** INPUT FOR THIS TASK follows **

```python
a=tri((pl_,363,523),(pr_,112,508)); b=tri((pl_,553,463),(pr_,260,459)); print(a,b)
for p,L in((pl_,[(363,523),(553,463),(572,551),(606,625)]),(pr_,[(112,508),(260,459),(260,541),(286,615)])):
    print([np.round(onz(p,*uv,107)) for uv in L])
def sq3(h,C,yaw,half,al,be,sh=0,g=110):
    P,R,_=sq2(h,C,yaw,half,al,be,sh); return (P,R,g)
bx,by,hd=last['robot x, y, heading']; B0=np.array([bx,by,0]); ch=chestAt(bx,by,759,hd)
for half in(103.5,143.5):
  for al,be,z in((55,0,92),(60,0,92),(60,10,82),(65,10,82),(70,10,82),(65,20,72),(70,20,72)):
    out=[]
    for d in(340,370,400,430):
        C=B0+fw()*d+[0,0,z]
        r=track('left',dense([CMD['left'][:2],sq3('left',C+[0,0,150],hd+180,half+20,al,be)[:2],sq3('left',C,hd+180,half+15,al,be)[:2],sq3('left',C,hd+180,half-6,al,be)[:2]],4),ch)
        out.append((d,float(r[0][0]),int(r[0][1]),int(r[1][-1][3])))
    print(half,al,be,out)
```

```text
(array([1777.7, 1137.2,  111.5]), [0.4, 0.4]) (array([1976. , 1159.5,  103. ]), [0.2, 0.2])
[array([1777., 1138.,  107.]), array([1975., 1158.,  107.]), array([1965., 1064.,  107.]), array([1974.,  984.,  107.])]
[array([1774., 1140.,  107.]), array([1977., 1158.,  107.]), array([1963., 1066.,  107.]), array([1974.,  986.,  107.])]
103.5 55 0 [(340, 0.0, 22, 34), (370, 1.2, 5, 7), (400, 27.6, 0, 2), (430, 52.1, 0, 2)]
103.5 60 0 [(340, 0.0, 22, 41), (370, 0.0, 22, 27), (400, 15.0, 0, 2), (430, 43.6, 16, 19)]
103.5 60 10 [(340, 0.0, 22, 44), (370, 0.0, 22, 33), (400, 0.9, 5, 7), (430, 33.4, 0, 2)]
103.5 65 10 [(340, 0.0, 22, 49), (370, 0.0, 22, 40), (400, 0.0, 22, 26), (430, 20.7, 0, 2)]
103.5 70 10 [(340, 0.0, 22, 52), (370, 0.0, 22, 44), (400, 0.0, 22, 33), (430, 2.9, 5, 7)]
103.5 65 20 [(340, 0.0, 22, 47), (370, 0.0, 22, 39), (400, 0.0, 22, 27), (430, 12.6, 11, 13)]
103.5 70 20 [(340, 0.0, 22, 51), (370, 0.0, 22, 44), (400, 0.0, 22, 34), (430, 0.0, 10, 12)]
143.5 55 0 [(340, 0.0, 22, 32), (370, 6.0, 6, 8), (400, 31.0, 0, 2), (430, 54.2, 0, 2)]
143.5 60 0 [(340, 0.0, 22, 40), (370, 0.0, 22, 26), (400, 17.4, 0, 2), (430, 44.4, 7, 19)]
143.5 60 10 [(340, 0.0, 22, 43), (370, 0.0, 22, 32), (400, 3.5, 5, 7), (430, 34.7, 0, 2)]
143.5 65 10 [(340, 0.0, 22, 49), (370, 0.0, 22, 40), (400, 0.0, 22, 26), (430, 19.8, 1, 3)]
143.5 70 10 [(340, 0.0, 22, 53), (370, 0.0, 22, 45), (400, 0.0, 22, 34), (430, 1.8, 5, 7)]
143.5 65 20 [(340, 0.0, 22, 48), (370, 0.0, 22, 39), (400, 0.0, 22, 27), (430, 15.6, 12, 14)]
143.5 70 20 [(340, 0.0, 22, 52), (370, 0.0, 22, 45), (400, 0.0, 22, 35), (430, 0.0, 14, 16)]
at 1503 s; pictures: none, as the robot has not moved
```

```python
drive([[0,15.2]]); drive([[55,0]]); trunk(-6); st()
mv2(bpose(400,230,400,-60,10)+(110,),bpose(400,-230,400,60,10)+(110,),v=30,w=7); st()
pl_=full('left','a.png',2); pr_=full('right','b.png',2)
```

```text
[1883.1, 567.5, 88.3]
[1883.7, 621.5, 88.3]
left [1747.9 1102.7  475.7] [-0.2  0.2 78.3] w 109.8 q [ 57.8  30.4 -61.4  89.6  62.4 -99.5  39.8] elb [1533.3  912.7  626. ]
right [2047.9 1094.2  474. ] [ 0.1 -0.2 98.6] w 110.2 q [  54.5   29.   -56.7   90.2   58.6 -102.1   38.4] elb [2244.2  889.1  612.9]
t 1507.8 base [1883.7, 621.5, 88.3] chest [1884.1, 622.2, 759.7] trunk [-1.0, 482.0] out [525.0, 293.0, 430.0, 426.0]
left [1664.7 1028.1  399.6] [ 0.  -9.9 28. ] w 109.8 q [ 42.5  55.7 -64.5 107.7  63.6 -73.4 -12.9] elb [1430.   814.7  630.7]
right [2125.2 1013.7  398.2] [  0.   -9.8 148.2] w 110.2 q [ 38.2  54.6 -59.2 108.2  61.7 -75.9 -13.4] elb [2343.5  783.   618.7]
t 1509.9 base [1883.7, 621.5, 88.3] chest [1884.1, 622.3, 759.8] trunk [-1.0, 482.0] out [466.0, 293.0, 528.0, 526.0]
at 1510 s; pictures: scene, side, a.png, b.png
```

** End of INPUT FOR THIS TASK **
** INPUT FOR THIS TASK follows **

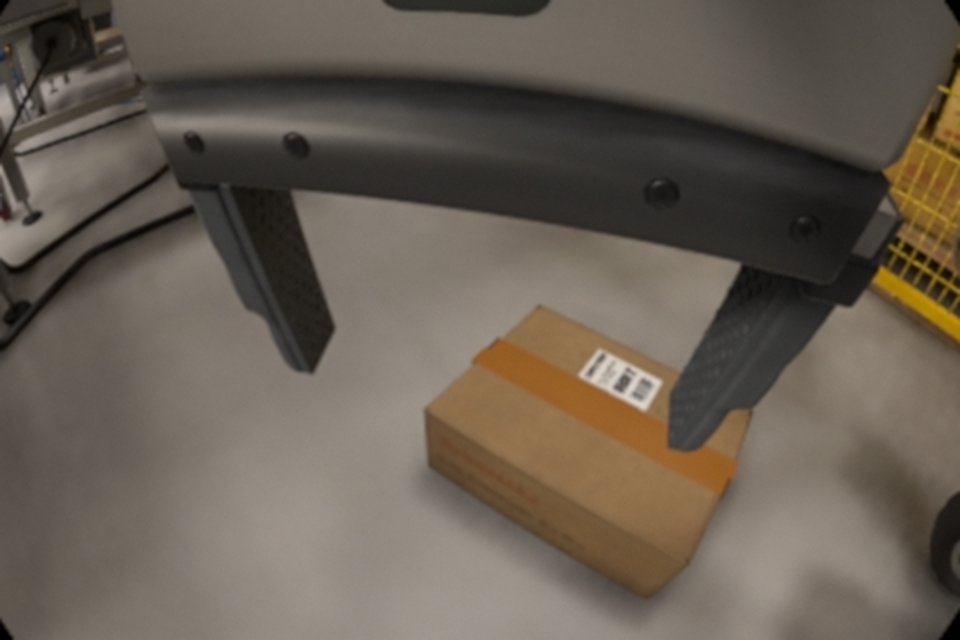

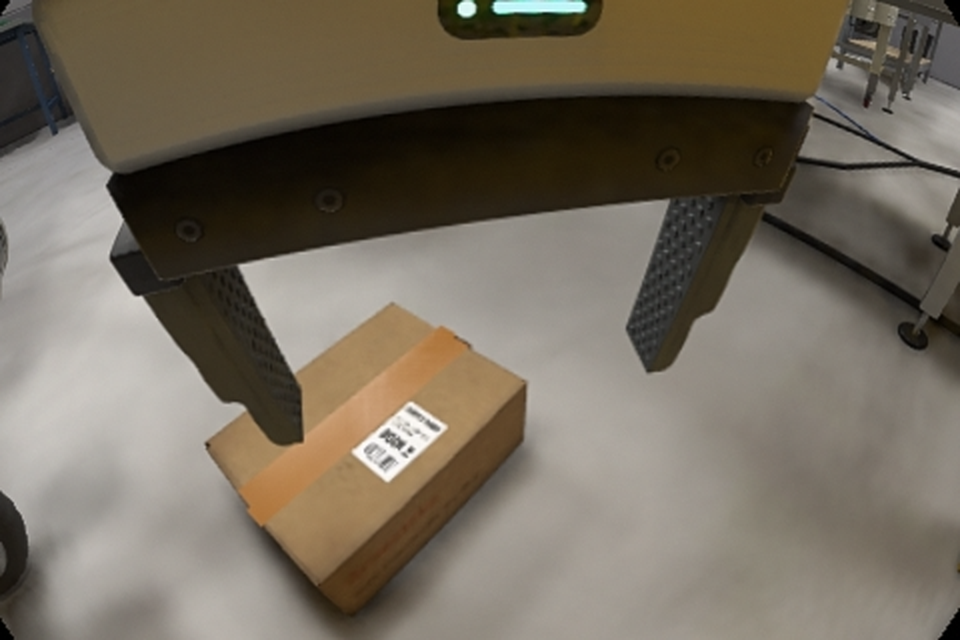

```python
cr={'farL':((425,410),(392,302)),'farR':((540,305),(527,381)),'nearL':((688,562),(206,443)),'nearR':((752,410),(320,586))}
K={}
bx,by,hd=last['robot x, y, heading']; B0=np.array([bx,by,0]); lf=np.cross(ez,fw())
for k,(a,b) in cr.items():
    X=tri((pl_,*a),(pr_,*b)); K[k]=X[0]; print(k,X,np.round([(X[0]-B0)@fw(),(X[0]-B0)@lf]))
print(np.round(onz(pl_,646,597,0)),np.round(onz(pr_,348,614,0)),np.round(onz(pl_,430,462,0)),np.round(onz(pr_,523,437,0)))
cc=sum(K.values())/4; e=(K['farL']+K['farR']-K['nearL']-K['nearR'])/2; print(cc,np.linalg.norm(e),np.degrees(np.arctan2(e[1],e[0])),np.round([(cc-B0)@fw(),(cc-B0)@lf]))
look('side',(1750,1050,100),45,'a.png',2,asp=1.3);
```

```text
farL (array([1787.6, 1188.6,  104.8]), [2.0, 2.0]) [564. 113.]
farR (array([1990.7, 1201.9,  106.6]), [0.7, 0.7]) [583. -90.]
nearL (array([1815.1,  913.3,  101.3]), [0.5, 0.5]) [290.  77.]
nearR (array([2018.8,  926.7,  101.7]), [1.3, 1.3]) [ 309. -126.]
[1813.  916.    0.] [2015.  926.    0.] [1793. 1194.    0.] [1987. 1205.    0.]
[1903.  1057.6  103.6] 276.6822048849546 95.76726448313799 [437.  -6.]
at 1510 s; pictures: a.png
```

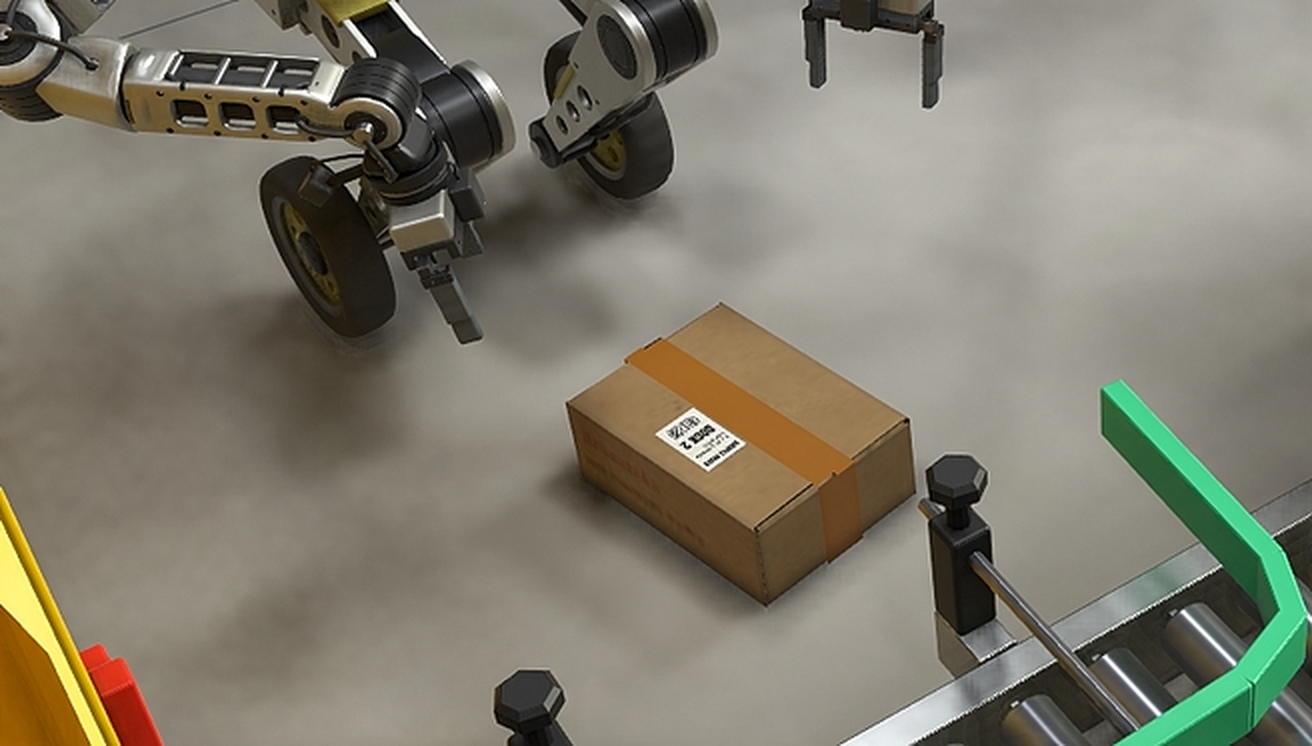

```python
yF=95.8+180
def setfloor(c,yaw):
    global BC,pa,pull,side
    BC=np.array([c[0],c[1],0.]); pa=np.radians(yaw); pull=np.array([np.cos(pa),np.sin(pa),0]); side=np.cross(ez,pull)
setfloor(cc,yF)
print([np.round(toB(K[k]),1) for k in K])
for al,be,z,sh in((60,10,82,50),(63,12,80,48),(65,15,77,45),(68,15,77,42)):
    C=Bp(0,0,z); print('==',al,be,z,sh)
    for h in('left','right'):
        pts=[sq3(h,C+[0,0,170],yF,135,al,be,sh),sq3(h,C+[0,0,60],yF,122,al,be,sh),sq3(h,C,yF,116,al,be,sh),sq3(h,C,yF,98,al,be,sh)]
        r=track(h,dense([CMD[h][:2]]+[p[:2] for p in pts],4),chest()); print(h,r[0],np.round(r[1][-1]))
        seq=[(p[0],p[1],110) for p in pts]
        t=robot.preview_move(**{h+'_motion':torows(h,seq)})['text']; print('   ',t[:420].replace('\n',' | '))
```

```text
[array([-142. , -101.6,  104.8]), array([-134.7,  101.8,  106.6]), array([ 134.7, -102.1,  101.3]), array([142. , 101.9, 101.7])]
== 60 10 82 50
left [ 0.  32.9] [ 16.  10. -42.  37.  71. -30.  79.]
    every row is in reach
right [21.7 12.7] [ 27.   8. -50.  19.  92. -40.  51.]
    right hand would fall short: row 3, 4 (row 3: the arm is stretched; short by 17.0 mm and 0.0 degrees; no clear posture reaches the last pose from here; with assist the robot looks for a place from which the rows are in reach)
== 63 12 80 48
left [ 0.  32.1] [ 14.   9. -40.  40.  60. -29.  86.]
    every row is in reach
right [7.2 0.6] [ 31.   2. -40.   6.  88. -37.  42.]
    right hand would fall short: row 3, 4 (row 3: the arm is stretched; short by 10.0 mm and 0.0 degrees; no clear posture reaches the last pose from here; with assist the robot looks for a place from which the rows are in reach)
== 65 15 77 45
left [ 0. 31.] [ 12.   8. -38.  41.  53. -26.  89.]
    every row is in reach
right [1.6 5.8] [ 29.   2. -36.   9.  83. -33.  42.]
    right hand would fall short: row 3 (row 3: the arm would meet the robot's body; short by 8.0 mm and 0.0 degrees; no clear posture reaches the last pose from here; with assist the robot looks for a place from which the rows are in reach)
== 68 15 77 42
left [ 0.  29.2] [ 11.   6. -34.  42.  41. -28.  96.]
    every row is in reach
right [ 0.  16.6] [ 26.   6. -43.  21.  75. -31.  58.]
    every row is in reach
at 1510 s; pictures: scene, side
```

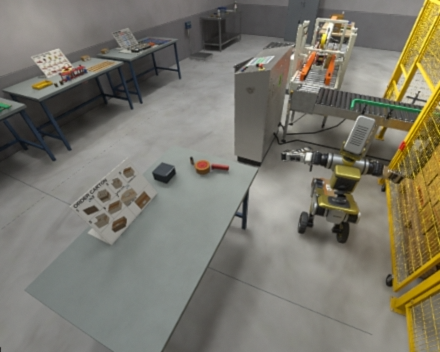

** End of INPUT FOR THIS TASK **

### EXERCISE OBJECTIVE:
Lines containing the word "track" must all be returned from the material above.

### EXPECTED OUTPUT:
        r=track('left',dense([CMD['left'][:2],sq3('left',C+[0,0,150],hd+180,half+20,al,be)[:2],sq3('left',C,hd+180,half+15,al,be)[:2],sq3('left',C,hd+180,half-6,al,be)[:2]],4),ch)
        r=track(h,dense([CMD[h][:2]]+[p[:2] for p in pts],4),chest()); print(h,r[0],np.round(r[1][-1]))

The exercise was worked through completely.